5 Tips On How To Survive Going Home For Christmas

It was Christmas 1984 when I received my first Cabbage Patch Kid from Santa Claus. I ripped open the Christmas wrapping paper, shrieking with delight as I hugged my little kid tightly.

After the holidays, I raced to school to show her off to my friends. It was then that my first lesson in acceptance came about. I was told by the well meaning but self-righteous seven-year old owner of a ‘Real Cabbage Patch Kid’, that my kid was indeed a fake.

See.” She said as she pulled down my doll’s trousers.

“She doesn’t have a signature on her bottom, that means she’s a FAKE”.

My heart sank. I knew deep down that I had to defend my kid, despite my embarrassment. After all, I had played with her all holidays, before I knew she wasn’t the real deal. So, why would a little signature absent on her bottom change my love for her?!

In tears I raced home to tell my mother, who confirmed to me that my cabbage patch kid wasn’t what society had labeled as a ‘Real Cabbage Patch’. However, she reassured me, my kid was as real as anyone else’s and that no two dolls will ever be the same, just as no two people will ever be the same.

My kid didn’t need a signature on her bottom. She was perfect just the way she was.

Christmas Anxiety

There is a societal image projected on us, that Christmas should be the most joyful time of the year.

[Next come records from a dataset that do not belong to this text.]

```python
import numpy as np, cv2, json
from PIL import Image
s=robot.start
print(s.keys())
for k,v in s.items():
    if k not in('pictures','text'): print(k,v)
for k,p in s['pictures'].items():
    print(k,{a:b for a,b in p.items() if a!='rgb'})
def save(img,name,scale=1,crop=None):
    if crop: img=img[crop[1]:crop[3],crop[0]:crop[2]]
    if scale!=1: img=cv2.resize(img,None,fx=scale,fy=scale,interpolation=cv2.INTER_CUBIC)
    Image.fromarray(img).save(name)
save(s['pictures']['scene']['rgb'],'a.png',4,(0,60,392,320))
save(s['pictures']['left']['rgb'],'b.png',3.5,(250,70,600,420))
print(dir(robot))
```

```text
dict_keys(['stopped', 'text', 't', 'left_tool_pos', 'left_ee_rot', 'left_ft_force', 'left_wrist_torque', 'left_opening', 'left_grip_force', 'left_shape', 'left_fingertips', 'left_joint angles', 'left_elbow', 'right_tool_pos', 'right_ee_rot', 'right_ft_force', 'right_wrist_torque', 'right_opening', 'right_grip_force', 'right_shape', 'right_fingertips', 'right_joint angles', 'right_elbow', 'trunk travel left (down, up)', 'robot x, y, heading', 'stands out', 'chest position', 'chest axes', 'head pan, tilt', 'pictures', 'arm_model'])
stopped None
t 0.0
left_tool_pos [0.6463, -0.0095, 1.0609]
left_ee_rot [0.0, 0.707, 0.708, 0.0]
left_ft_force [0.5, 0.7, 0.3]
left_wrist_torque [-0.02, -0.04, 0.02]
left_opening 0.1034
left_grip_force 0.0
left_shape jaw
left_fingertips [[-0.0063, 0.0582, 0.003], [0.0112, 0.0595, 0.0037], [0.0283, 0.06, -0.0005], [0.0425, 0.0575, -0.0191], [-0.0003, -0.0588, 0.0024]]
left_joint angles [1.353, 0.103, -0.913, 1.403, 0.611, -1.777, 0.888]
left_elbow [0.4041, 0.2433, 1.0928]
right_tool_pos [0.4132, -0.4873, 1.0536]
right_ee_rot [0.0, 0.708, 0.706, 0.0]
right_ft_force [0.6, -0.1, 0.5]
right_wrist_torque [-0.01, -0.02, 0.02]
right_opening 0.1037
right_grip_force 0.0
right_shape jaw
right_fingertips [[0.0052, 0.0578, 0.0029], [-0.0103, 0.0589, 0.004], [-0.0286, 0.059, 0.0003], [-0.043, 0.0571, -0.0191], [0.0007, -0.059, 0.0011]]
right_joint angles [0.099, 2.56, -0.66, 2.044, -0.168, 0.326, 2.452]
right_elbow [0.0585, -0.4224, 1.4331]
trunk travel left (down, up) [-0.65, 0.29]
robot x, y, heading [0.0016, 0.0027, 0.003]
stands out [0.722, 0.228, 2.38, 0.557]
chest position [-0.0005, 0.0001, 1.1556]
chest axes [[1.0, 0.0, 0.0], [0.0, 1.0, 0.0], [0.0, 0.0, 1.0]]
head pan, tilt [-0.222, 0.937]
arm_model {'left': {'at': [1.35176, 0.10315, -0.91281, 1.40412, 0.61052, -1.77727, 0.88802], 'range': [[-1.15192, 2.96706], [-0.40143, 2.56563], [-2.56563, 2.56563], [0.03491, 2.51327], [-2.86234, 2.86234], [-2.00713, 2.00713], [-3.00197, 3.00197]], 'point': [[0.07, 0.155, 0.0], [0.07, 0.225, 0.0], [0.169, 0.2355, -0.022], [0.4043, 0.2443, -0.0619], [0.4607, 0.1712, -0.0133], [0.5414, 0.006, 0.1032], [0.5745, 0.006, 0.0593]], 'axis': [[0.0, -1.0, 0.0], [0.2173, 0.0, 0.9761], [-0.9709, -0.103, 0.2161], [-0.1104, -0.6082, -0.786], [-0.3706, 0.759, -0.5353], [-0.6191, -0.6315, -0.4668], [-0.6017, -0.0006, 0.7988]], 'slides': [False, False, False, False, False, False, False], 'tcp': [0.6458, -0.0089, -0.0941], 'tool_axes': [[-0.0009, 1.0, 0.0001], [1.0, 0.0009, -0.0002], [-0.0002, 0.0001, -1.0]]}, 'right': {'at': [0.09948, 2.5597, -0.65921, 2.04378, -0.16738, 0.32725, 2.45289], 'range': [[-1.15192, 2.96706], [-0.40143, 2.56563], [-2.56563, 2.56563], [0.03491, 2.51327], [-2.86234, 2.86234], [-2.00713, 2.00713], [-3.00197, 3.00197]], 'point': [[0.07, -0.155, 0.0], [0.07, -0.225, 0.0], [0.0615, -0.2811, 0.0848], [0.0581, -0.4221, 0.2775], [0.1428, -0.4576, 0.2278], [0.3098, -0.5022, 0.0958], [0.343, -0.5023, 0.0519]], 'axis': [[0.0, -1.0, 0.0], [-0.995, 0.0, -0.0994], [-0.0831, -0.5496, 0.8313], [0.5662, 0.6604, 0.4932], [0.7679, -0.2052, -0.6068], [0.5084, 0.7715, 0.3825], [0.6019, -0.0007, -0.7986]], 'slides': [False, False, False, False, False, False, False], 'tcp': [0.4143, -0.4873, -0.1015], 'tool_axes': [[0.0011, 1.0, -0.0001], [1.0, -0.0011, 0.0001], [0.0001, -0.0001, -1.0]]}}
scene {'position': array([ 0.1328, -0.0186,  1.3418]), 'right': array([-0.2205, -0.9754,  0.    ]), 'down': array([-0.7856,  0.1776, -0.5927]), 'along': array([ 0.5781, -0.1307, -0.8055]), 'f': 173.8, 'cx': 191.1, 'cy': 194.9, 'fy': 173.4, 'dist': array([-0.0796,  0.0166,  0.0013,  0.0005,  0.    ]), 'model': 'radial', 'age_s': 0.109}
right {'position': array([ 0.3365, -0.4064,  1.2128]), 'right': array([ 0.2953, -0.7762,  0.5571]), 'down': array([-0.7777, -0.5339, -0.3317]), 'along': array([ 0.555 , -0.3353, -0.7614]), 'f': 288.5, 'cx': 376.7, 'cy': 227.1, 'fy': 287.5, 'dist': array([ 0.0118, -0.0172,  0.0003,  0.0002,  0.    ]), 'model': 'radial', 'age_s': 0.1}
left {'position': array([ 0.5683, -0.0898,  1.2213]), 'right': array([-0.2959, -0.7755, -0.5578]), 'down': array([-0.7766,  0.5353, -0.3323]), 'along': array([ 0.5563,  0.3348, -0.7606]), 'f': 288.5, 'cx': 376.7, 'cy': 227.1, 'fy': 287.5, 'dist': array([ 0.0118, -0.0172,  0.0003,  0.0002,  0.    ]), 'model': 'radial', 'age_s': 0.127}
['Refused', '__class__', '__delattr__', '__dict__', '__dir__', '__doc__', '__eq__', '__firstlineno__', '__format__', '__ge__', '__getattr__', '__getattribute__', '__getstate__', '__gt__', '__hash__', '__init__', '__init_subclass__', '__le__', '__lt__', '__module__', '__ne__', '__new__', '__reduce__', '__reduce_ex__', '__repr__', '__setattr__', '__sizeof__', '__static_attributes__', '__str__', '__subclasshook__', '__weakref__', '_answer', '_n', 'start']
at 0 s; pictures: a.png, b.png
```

Yet, according to the National Institute of Health, people experience the highest incidence of depression during the Christmas period.

Many people report that Christmas brings forth anxiety because of expectations for social gatherings with family and friends. For some people, it appears to trigger a feeling of comparison and inadequacy; the fear of their lives being under scrutiny, stirring up feelings of not being good enough.

In order to get a grip on your going home for Christmas anxiety, it will instantly help you if you stop looking for acceptance from anyone outside of yourself. Stop expecting your parents, adult siblings, their partners, extended friends and family to be like you.

Here are my 5 tips on turning a negative Christmas experience into a positive one. As you drive, fly or train it home this year, keep the image of a little fake Cabbage Patch Kid in the back of your mind and remember that no two people are alike.

5 Simple Ways To Turn Christmas Into A Positive

1. Take the path of least resistance. Instead of getting upset by comparisons - repeat this mantra. I accept myself exactly as I am today, not who I will be, or who I have been, but who I am in this moment. I am enough.

So, when the inevitable questions start flying at you, like: How much do you earn? How far up the ladder are you? When are you going to get a boyfriend? When are you going to settle down and have kids? Or get a mortgage? Or stop studying and start working? You will have your self acceptance mantra replaying in your mind.

Do not, I repeat, do not take the bait and get frustrated or upset. You will start singing Merry Christmas once more when you realize that the only acceptance you need in life is self-acceptance.

2. Choose your battles wisely. It is probably not the best time to start controversial conversations at the dinner table when people are eating. So don’t talk about your desire to see everyone stop funding animal cruelty when your brother has his mouth full of meat, it will start a fight. And, if it’s a long-term belief you hold, you really need to save your energy for when you have a chance to present your case calmly. Likewise, best not to bring up the fact that no one bothered to call you for your birthday. Let it go.

3. Laughter releases stress chemicals. Tap into a healthy dose of humor, not sarcasm or any other sentiment at the expense of another, but good family friendly humor. When difficulties arise, try to put a light hearted spin on the conversation. Remember when you were young and less serious about everything? Go back to that free spirit and learn to have a sense of humor around family. Laughter is a great way to relax together and it will ensure that everyone is less defensive and on edge around each other.

4. Compliment your loved ones. Why people are so stingy with compliments, is beyond me. It doesn’t take away from you to focus for a moment on the positives you see in another person. Give the gift of a compliment at Christmas. It’s free, uplifting, acts like a boomerang and is incredibly healing.

5. We don’t live forever. Remind yourself that, one day, someone in your family may not be here to pester you. What would that feel like when they are gone? Is it worth holding onto a grudge, is it worth putting each other down, or desperately looking forward to escaping until next Christmas? Try engaging with the people in your family that you may not easily connect with. At least if you try you won’t have regrets down the line. We don’t always have tomorrow, so live this Christmas as if it’s the last one you will ever share.

Have compassion when others show resistance

There is a growth opportunity for everyone at Christmas time. Be the bigger person. Don’t go home with a chip on your shoulder. Go home with the intention to be non-judgmental, accepting of yourself and others and start enjoying Christmas the way you did when you were a kid.